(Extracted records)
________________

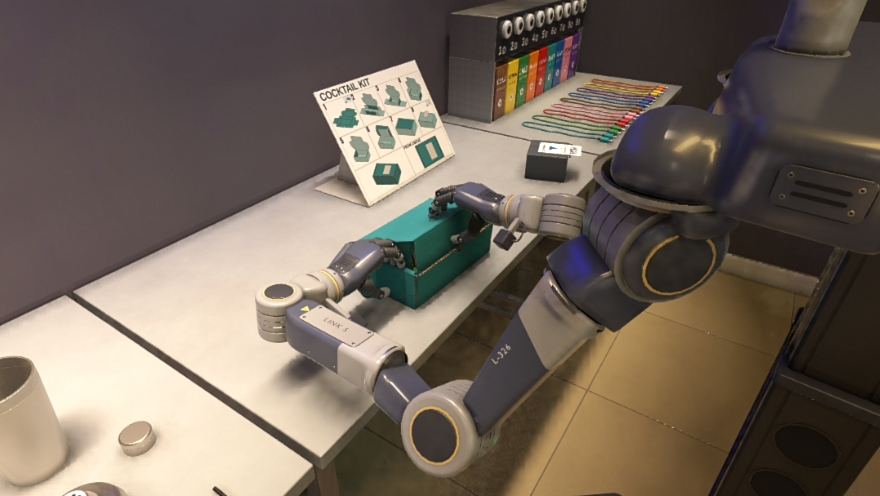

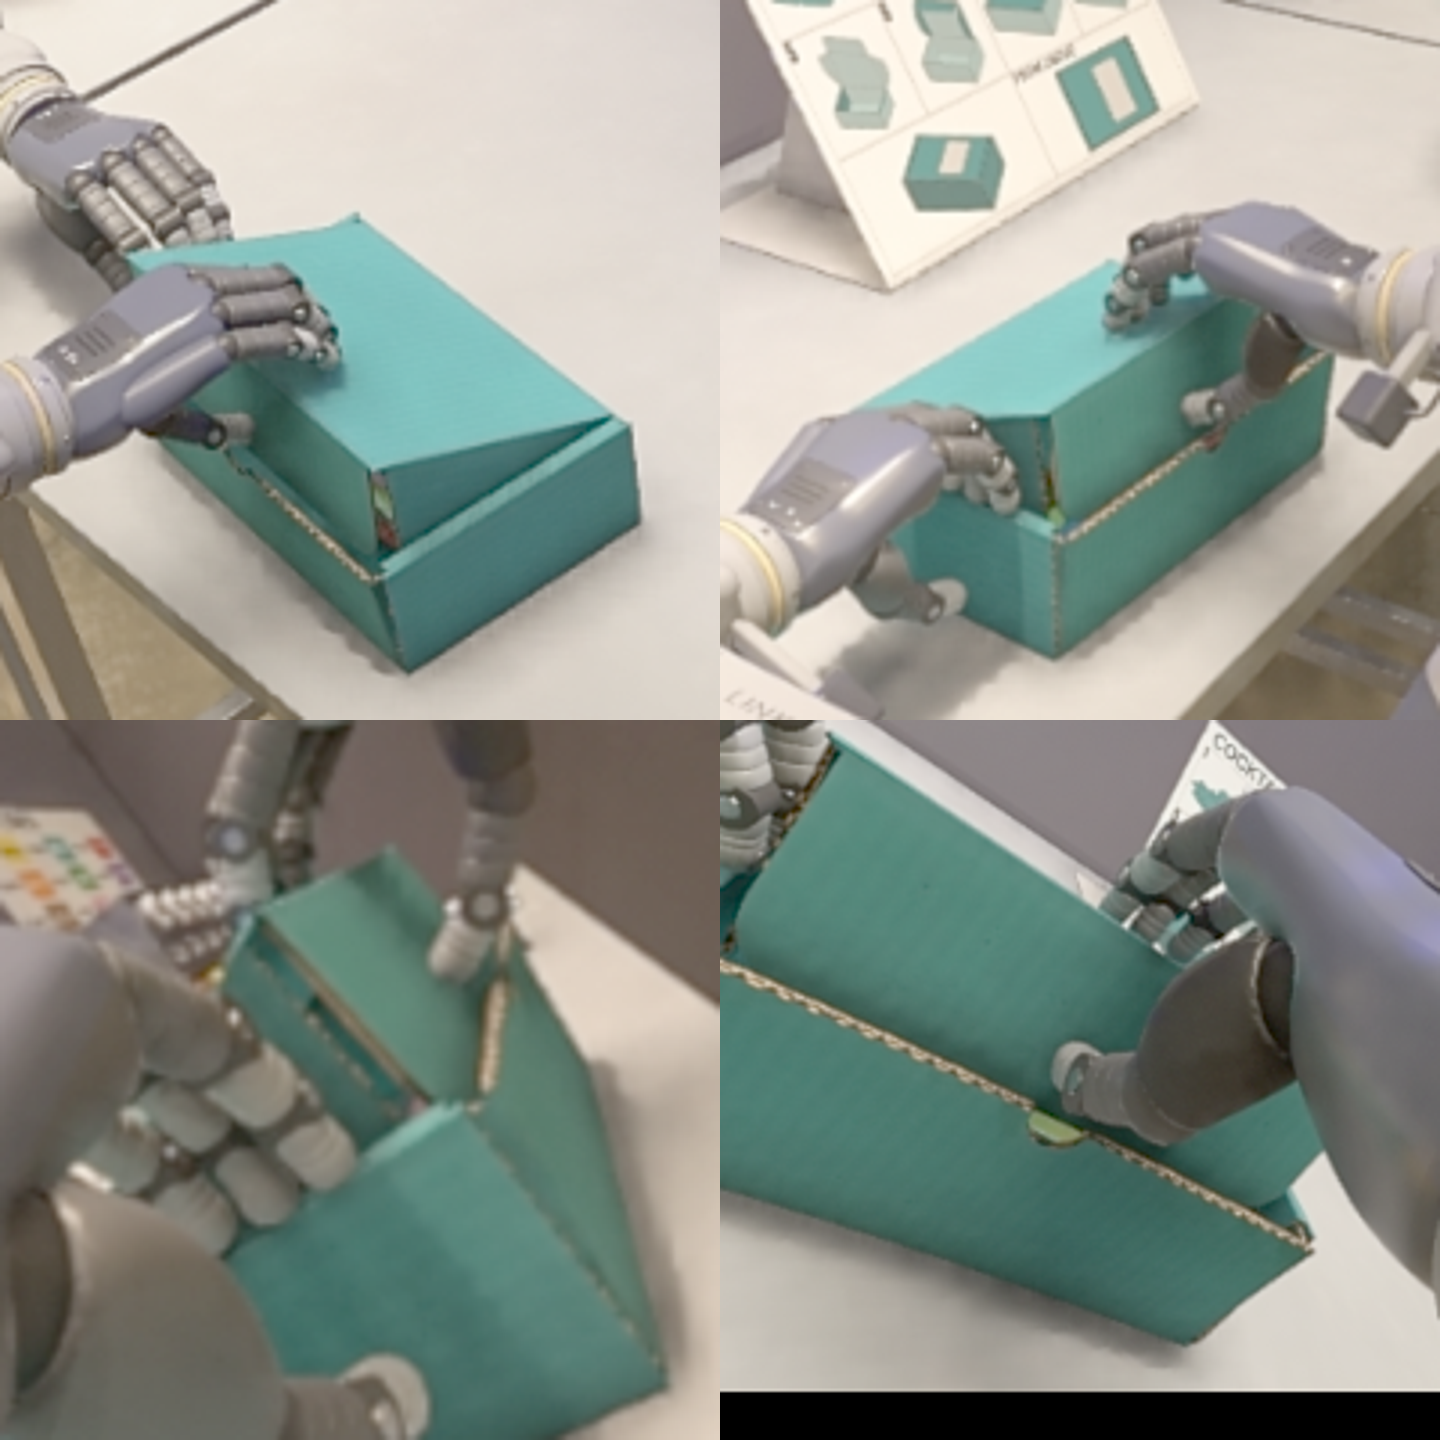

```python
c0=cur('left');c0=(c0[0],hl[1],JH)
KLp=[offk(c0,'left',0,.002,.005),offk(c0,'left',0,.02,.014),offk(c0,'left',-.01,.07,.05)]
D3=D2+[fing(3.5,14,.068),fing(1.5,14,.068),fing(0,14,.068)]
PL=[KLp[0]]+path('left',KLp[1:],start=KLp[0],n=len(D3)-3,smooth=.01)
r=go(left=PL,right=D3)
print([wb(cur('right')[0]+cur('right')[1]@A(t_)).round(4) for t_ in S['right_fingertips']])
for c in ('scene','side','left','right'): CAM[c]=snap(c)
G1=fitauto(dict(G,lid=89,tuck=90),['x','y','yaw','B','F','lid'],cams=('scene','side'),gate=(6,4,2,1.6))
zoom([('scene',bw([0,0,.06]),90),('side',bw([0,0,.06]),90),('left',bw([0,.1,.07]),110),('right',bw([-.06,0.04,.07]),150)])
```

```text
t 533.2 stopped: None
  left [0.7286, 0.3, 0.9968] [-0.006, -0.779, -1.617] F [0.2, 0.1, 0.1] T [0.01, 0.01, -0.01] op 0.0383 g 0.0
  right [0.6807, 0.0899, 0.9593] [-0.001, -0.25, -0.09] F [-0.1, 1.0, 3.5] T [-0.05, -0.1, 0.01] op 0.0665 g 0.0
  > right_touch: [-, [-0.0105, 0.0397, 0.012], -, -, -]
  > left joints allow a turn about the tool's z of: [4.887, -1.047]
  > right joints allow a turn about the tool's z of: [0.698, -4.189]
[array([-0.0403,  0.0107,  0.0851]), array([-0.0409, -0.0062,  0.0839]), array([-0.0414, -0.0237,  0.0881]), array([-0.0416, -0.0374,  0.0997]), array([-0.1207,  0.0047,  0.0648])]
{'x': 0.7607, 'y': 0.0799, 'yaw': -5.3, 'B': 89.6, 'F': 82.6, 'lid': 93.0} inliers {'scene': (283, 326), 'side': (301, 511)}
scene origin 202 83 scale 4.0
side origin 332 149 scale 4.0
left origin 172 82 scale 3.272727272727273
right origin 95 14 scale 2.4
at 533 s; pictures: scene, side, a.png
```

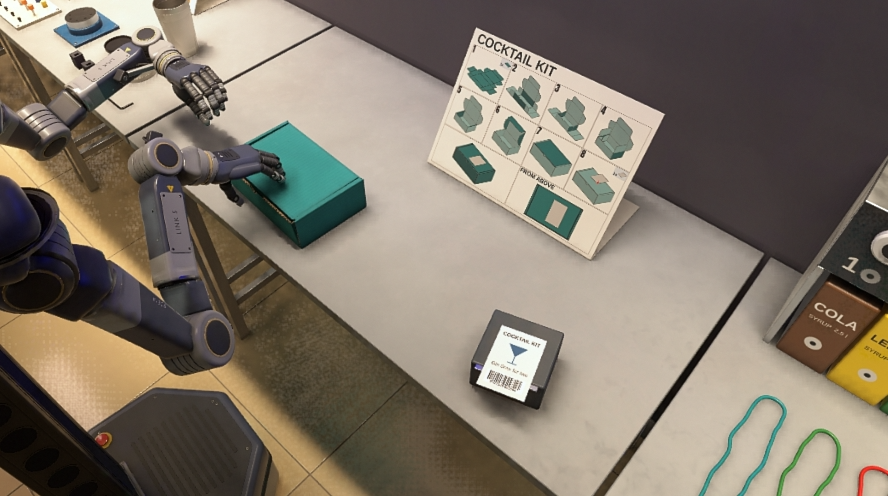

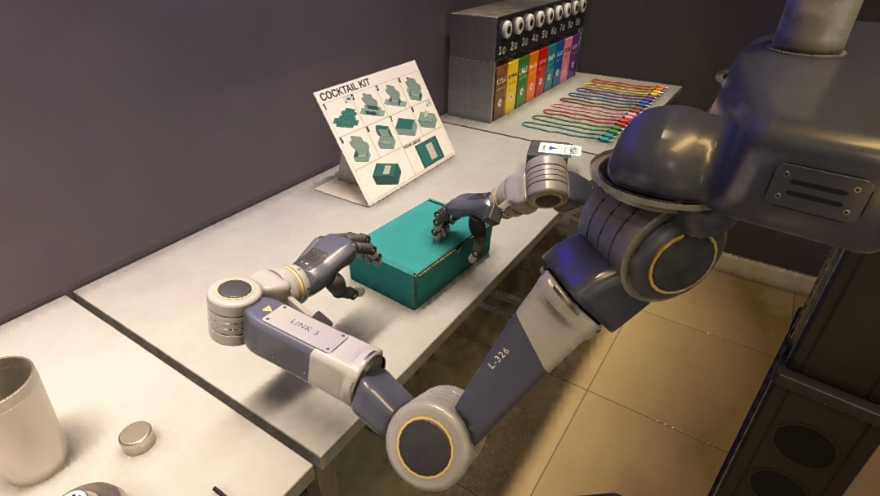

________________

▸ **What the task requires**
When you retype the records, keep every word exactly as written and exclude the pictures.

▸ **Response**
```python
c0=cur('left');c0=(c0[0],hl[1],JH)
KLp=[offk(c0,'left',0,.002,.005),offk(c0,'left',0,.02,.014),offk(c0,'left',-.01,.07,.05)]
D3=D2+[fing(3.5,14,.068),fing(1.5,14,.068),fing(0,14,.068)]
PL=[KLp[0]]+path('left',KLp[1:],start=KLp[0],n=len(D3)-3,smooth=.01)
r=go(left=PL,right=D3)
print([wb(cur('right')[0]+cur('right')[1]@A(t_)).round(4) for t_ in S['right_fingertips']])
for c in ('scene','side','left','right'): CAM[c]=snap(c)
G1=fitauto(dict(G,lid=89,tuck=90),['x','y','yaw','B','F','lid'],cams=('scene','side'),gate=(6,4,2,1.6))
zoom([('scene',bw([0,0,.06]),90),('side',bw([0,0,.06]),90),('left',bw([0,.1,.07]),110),('right',bw([-.06,0.04,.07]),150)])
```

```text
t 533.2 stopped: None
  left [0.7286, 0.3, 0.9968] [-0.006, -0.779, -1.617] F [0.2, 0.1, 0.1] T [0.01, 0.01, -0.01] op 0.0383 g 0.0
  right [0.6807, 0.0899, 0.9593] [-0.001, -0.25, -0.09] F [-0.1, 1.0, 3.5] T [-0.05, -0.1, 0.01] op 0.0665 g 0.0
  > right_touch: [-, [-0.0105, 0.0397, 0.012], -, -, -]
  > left joints allow a turn about the tool's z of: [4.887, -1.047]
  > right joints allow a turn about the tool's z of: [0.698, -4.189]
[array([-0.0403,  0.0107,  0.0851]), array([-0.0409, -0.0062,  0.0839]), array([-0.0414, -0.0237,  0.0881]), array([-0.0416, -0.0374,  0.0997]), array([-0.1207,  0.0047,  0.0648])]
{'x': 0.7607, 'y': 0.0799, 'yaw': -5.3, 'B': 89.6, 'F': 82.6, 'lid': 93.0} inliers {'scene': (283, 326), 'side': (301, 511)}
scene origin 202 83 scale 4.0
side origin 332 149 scale 4.0
left origin 172 82 scale 3.272727272727273
right origin 95 14 scale 2.4
at 533 s; pictures: scene, side, a.png
```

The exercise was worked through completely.